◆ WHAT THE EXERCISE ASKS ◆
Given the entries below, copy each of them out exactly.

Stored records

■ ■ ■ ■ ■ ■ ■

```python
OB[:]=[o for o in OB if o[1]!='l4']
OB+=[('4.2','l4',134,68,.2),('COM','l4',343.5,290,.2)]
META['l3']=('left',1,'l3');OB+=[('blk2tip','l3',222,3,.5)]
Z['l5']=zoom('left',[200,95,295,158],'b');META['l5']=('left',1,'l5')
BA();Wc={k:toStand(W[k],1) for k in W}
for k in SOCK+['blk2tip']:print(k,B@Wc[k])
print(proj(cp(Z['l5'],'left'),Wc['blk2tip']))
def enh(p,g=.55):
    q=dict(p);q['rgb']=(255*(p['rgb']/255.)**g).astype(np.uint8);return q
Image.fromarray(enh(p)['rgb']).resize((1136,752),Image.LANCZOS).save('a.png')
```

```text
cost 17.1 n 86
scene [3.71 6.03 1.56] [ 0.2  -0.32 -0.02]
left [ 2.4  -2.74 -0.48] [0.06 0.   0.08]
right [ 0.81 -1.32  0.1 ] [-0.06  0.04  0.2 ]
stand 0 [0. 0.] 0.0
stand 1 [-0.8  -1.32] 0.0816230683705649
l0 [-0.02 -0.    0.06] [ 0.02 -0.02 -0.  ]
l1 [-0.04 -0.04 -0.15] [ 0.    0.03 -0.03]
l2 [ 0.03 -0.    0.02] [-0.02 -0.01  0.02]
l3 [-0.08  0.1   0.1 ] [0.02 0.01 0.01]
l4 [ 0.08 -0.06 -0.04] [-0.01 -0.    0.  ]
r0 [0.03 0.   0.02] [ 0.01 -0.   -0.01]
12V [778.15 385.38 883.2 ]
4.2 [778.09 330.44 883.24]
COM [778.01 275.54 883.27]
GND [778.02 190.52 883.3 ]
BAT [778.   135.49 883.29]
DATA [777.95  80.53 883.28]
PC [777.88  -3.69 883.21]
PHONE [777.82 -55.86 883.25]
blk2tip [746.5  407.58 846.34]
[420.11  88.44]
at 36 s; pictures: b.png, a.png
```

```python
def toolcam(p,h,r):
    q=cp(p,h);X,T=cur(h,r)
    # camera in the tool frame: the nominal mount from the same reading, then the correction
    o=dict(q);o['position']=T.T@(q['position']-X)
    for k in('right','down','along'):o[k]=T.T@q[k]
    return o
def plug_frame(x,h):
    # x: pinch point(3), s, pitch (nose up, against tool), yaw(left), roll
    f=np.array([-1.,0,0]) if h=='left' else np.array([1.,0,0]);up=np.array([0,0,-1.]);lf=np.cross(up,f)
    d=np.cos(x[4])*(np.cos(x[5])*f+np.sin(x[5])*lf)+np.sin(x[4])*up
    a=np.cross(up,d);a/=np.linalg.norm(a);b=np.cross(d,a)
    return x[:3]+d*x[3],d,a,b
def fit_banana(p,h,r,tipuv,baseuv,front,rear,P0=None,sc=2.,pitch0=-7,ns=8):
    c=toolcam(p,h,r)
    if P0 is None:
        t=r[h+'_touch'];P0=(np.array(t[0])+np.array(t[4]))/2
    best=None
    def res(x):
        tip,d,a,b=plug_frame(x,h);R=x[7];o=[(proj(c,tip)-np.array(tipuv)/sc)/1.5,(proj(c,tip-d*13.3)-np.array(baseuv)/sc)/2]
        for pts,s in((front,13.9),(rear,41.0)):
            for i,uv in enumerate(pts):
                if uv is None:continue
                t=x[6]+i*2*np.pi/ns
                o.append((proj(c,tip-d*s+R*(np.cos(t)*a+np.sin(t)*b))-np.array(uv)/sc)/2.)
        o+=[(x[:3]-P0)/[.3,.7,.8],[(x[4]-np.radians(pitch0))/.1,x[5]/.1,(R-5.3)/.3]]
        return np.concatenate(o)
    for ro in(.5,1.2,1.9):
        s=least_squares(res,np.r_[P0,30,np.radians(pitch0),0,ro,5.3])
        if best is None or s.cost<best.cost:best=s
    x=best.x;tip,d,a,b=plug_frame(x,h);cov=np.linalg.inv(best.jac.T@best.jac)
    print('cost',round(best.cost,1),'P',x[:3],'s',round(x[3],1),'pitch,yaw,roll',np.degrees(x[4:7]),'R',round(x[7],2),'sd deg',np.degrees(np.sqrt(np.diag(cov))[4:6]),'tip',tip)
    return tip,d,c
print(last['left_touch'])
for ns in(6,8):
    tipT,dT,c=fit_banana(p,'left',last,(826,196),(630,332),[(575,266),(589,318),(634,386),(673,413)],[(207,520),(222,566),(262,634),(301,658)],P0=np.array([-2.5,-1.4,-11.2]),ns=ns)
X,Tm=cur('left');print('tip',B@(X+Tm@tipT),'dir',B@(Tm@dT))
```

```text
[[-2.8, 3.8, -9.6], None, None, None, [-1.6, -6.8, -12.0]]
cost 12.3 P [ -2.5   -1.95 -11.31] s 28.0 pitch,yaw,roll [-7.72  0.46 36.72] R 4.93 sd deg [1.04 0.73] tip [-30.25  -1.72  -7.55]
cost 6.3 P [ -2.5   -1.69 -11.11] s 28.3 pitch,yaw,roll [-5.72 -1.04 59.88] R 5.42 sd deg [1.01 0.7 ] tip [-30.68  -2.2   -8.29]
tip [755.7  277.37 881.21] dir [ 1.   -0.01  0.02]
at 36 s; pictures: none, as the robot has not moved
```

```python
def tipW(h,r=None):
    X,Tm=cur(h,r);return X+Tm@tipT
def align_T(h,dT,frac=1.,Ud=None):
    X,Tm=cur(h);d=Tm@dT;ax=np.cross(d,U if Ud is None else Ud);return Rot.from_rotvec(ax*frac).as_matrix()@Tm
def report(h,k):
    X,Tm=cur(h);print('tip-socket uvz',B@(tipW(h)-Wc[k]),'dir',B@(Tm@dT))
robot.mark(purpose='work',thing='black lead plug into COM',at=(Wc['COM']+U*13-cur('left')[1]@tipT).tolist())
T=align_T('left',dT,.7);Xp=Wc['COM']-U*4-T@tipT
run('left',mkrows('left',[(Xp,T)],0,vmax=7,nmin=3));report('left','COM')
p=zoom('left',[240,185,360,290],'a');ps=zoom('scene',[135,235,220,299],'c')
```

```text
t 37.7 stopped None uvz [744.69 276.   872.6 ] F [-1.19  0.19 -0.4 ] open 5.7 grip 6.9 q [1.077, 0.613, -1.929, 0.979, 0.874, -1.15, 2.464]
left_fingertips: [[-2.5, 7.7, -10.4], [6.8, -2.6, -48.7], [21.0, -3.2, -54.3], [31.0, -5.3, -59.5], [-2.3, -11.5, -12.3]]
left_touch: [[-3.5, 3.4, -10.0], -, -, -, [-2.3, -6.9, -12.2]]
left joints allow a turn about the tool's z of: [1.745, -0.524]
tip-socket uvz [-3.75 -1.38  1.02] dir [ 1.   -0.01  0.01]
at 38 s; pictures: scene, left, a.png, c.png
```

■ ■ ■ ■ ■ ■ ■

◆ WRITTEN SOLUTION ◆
```python
OB[:]=[o for o in OB if o[1]!='l4']
OB+=[('4.2','l4',134,68,.2),('COM','l4',343.5,290,.2)]
META['l3']=('left',1,'l3');OB+=[('blk2tip','l3',222,3,.5)]
Z['l5']=zoom('left',[200,95,295,158],'b');META['l5']=('left',1,'l5')
BA();Wc={k:toStand(W[k],1) for k in W}
for k in SOCK+['blk2tip']:print(k,B@Wc[k])
print(proj(cp(Z['l5'],'left'),Wc['blk2tip']))
def enh(p,g=.55):
    q=dict(p);q['rgb']=(255*(p['rgb']/255.)**g).astype(np.uint8);return q
Image.fromarray(enh(p)['rgb']).resize((1136,752),Image.LANCZOS).save('a.png')
```

```text
cost 17.1 n 86
scene [3.71 6.03 1.56] [ 0.2  -0.32 -0.02]
left [ 2.4  -2.74 -0.48] [0.06 0.   0.08]
right [ 0.81 -1.32  0.1 ] [-0.06  0.04  0.2 ]
stand 0 [0. 0.] 0.0
stand 1 [-0.8  -1.32] 0.0816230683705649
l0 [-0.02 -0.    0.06] [ 0.02 -0.02 -0.  ]
l1 [-0.04 -0.04 -0.15] [ 0.    0.03 -0.03]
l2 [ 0.03 -0.    0.02] [-0.02 -0.01  0.02]
l3 [-0.08  0.1   0.1 ] [0.02 0.01 0.01]
l4 [ 0.08 -0.06 -0.04] [-0.01 -0.    0.  ]
r0 [0.03 0.   0.02] [ 0.01 -0.   -0.01]
12V [778.15 385.38 883.2 ]
4.2 [778.09 330.44 883.24]
COM [778.01 275.54 883.27]
GND [778.02 190.52 883.3 ]
BAT [778.   135.49 883.29]
DATA [777.95  80.53 883.28]
PC [777.88  -3.69 883.21]
PHONE [777.82 -55.86 883.25]
blk2tip [746.5  407.58 846.34]
[420.11  88.44]
at 36 s; pictures: b.png, a.png
```

```python
def toolcam(p,h,r):
    q=cp(p,h);X,T=cur(h,r)
    # camera in the tool frame: the nominal mount from the same reading, then the correction
    o=dict(q);o['position']=T.T@(q['position']-X)
    for k in('right','down','along'):o[k]=T.T@q[k]
    return o
def plug_frame(x,h):
    # x: pinch point(3), s, pitch (nose up, against tool), yaw(left), roll
    f=np.array([-1.,0,0]) if h=='left' else np.array([1.,0,0]);up=np.array([0,0,-1.]);lf=np.cross(up,f)
    d=np.cos(x[4])*(np.cos(x[5])*f+np.sin(x[5])*lf)+np.sin(x[4])*up
    a=np.cross(up,d);a/=np.linalg.norm(a);b=np.cross(d,a)
    return x[:3]+d*x[3],d,a,b
def fit_banana(p,h,r,tipuv,baseuv,front,rear,P0=None,sc=2.,pitch0=-7,ns=8):
    c=toolcam(p,h,r)
    if P0 is None:
        t=r[h+'_touch'];P0=(np.array(t[0])+np.array(t[4]))/2
    best=None
    def res(x):
        tip,d,a,b=plug_frame(x,h);R=x[7];o=[(proj(c,tip)-np.array(tipuv)/sc)/1.5,(proj(c,tip-d*13.3)-np.array(baseuv)/sc)/2]
        for pts,s in((front,13.9),(rear,41.0)):
            for i,uv in enumerate(pts):
                if uv is None:continue
                t=x[6]+i*2*np.pi/ns
                o.append((proj(c,tip-d*s+R*(np.cos(t)*a+np.sin(t)*b))-np.array(uv)/sc)/2.)
        o+=[(x[:3]-P0)/[.3,.7,.8],[(x[4]-np.radians(pitch0))/.1,x[5]/.1,(R-5.3)/.3]]
        return np.concatenate(o)
    for ro in(.5,1.2,1.9):
        s=least_squares(res,np.r_[P0,30,np.radians(pitch0),0,ro,5.3])
        if best is None or s.cost<best.cost:best=s
    x=best.x;tip,d,a,b=plug_frame(x,h);cov=np.linalg.inv(best.jac.T@best.jac)
    print('cost',round(best.cost,1),'P',x[:3],'s',round(x[3],1),'pitch,yaw,roll',np.degrees(x[4:7]),'R',round(x[7],2),'sd deg',np.degrees(np.sqrt(np.diag(cov))[4:6]),'tip',tip)
    return tip,d,c
print(last['left_touch'])
for ns in(6,8):
    tipT,dT,c=fit_banana(p,'left',last,(826,196),(630,332),[(575,266),(589,318),(634,386),(673,413)],[(207,520),(222,566),(262,634),(301,658)],P0=np.array([-2.5,-1.4,-11.2]),ns=ns)
X,Tm=cur('left');print('tip',B@(X+Tm@tipT),'dir',B@(Tm@dT))
```

```text
[[-2.8, 3.8, -9.6], None, None, None, [-1.6, -6.8, -12.0]]
cost 12.3 P [ -2.5   -1.95 -11.31] s 28.0 pitch,yaw,roll [-7.72  0.46 36.72] R 4.93 sd deg [1.04 0.73] tip [-30.25  -1.72  -7.55]
cost 6.3 P [ -2.5   -1.69 -11.11] s 28.3 pitch,yaw,roll [-5.72 -1.04 59.88] R 5.42 sd deg [1.01 0.7 ] tip [-30.68  -2.2   -8.29]
tip [755.7  277.37 881.21] dir [ 1.   -0.01  0.02]
at 36 s; pictures: none, as the robot has not moved
```

```python
def tipW(h,r=None):
    X,Tm=cur(h,r);return X+Tm@tipT
def align_T(h,dT,frac=1.,Ud=None):
    X,Tm=cur(h);d=Tm@dT;ax=np.cross(d,U if Ud is None else Ud);return Rot.from_rotvec(ax*frac).as_matrix()@Tm
def report(h,k):
    X,Tm=cur(h);print('tip-socket uvz',B@(tipW(h)-Wc[k]),'dir',B@(Tm@dT))
robot.mark(purpose='work',thing='black lead plug into COM',at=(Wc['COM']+U*13-cur('left')[1]@tipT).tolist())
T=align_T('left',dT,.7);Xp=Wc['COM']-U*4-T@tipT
run('left',mkrows('left',[(Xp,T)],0,vmax=7,nmin=3));report('left','COM')
p=zoom('left',[240,185,360,290],'a');ps=zoom('scene',[135,235,220,299],'c')
```

```text
t 37.7 stopped None uvz [744.69 276.   872.6 ] F [-1.19  0.19 -0.4 ] open 5.7 grip 6.9 q [1.077, 0.613, -1.929, 0.979, 0.874, -1.15, 2.464]
left_fingertips: [[-2.5, 7.7, -10.4], [6.8, -2.6, -48.7], [21.0, -3.2, -54.3], [31.0, -5.3, -59.5], [-2.3, -11.5, -12.3]]
left_touch: [[-3.5, 3.4, -10.0], -, -, -, [-2.3, -6.9, -12.2]]
left joints allow a turn about the tool's z of: [1.745, -0.524]
tip-socket uvz [-3.75 -1.38  1.02] dir [ 1.   -0.01  0.01]
at 38 s; pictures: scene, left, a.png, c.png
```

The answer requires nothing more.